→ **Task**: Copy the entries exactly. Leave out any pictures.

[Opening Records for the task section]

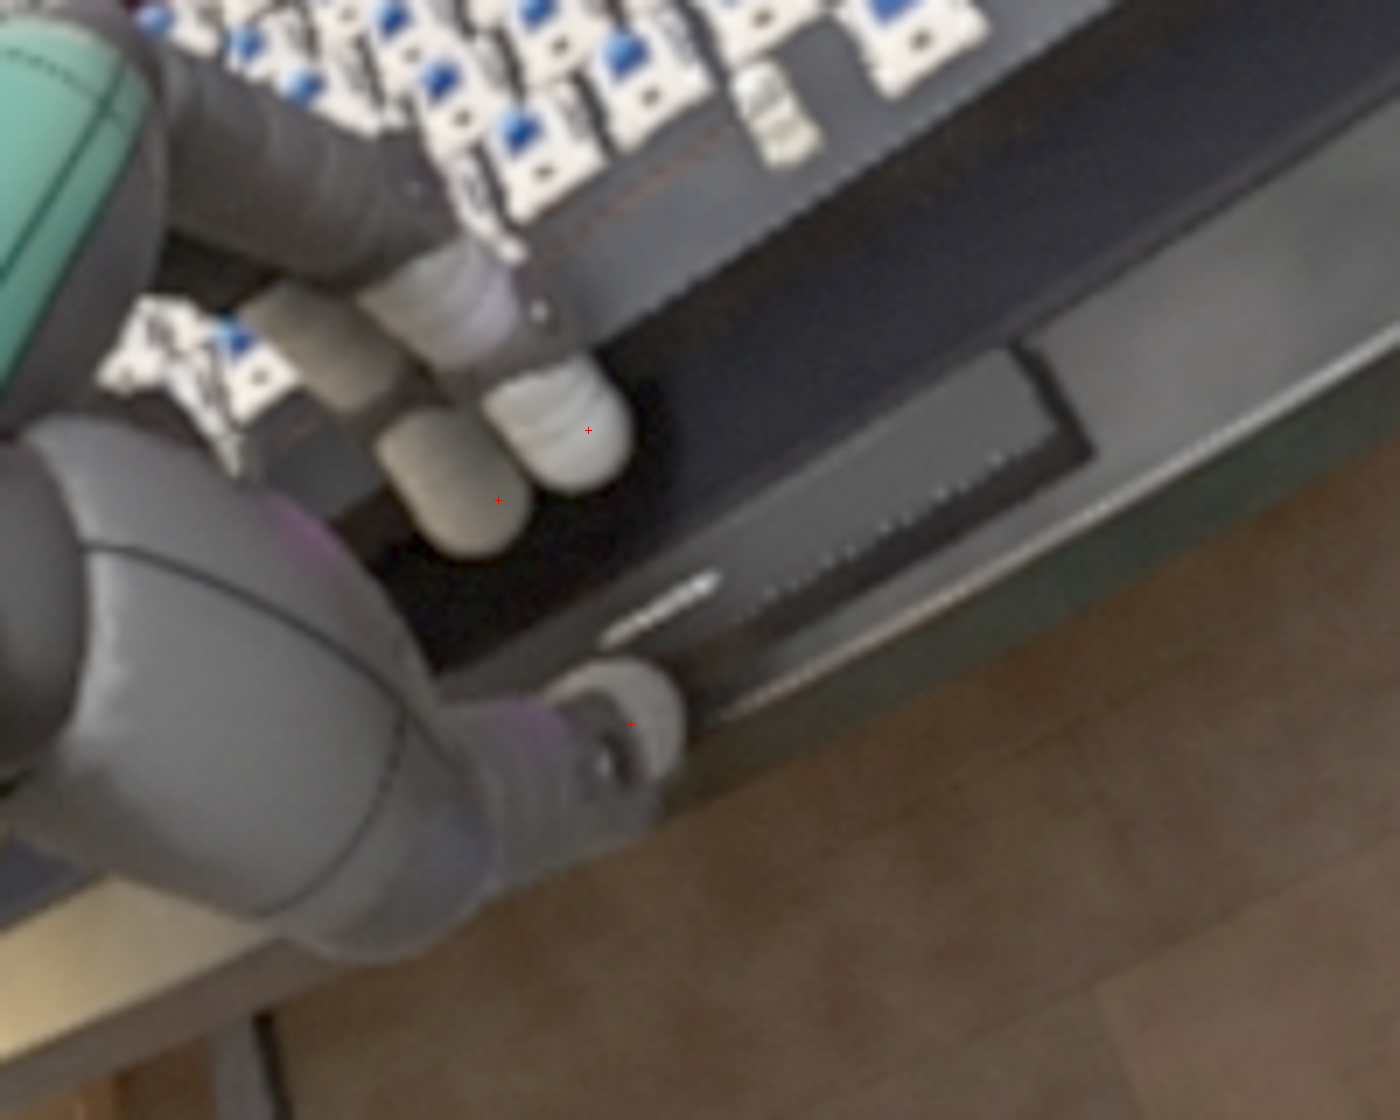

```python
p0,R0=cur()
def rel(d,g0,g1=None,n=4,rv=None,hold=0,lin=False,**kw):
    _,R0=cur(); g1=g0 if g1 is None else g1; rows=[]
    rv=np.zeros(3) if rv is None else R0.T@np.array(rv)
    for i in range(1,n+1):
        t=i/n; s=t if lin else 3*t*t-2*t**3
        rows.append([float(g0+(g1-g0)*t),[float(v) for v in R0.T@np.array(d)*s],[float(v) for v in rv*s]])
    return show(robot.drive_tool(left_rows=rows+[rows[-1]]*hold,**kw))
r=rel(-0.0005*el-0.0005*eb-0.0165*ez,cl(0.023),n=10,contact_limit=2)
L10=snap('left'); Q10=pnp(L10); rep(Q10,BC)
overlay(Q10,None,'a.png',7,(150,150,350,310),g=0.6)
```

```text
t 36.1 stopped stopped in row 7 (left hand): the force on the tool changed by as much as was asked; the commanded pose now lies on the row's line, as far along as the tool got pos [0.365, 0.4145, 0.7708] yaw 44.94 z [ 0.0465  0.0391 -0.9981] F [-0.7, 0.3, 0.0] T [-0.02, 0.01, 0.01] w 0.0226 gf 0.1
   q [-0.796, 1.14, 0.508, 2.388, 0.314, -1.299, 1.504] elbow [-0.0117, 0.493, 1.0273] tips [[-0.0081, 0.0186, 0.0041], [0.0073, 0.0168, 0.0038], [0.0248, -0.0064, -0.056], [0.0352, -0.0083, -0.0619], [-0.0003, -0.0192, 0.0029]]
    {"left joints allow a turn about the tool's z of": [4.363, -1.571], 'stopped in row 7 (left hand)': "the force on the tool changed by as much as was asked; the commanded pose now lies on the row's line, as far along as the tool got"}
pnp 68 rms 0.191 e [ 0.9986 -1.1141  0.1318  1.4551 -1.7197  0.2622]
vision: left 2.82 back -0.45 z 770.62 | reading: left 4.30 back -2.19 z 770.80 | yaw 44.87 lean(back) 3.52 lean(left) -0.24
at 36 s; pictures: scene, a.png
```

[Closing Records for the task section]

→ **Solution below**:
```python
p0,R0=cur()
def rel(d,g0,g1=None,n=4,rv=None,hold=0,lin=False,**kw):
    _,R0=cur(); g1=g0 if g1 is None else g1; rows=[]
    rv=np.zeros(3) if rv is None else R0.T@np.array(rv)
    for i in range(1,n+1):
        t=i/n; s=t if lin else 3*t*t-2*t**3
        rows.append([float(g0+(g1-g0)*t),[float(v) for v in R0.T@np.array(d)*s],[float(v) for v in rv*s]])
    return show(robot.drive_tool(left_rows=rows+[rows[-1]]*hold,**kw))
r=rel(-0.0005*el-0.0005*eb-0.0165*ez,cl(0.023),n=10,contact_limit=2)
L10=snap('left'); Q10=pnp(L10); rep(Q10,BC)
overlay(Q10,None,'a.png',7,(150,150,350,310),g=0.6)
```

```text
t 36.1 stopped stopped in row 7 (left hand): the force on the tool changed by as much as was asked; the commanded pose now lies on the row's line, as far along as the tool got pos [0.365, 0.4145, 0.7708] yaw 44.94 z [ 0.0465  0.0391 -0.9981] F [-0.7, 0.3, 0.0] T [-0.02, 0.01, 0.01] w 0.0226 gf 0.1
   q [-0.796, 1.14, 0.508, 2.388, 0.314, -1.299, 1.504] elbow [-0.0117, 0.493, 1.0273] tips [[-0.0081, 0.0186, 0.0041], [0.0073, 0.0168, 0.0038], [0.0248, -0.0064, -0.056], [0.0352, -0.0083, -0.0619], [-0.0003, -0.0192, 0.0029]]
    {"left joints allow a turn about the tool's z of": [4.363, -1.571], 'stopped in row 7 (left hand)': "the force on the tool changed by as much as was asked; the commanded pose now lies on the row's line, as far along as the tool got"}
pnp 68 rms 0.191 e [ 0.9986 -1.1141  0.1318  1.4551 -1.7197  0.2622]
vision: left 2.82 back -0.45 z 770.62 | reading: left 4.30 back -2.19 z 770.80 | yaw 44.87 lean(back) 3.52 lean(left) -0.24
at 36 s; pictures: scene, a.png
```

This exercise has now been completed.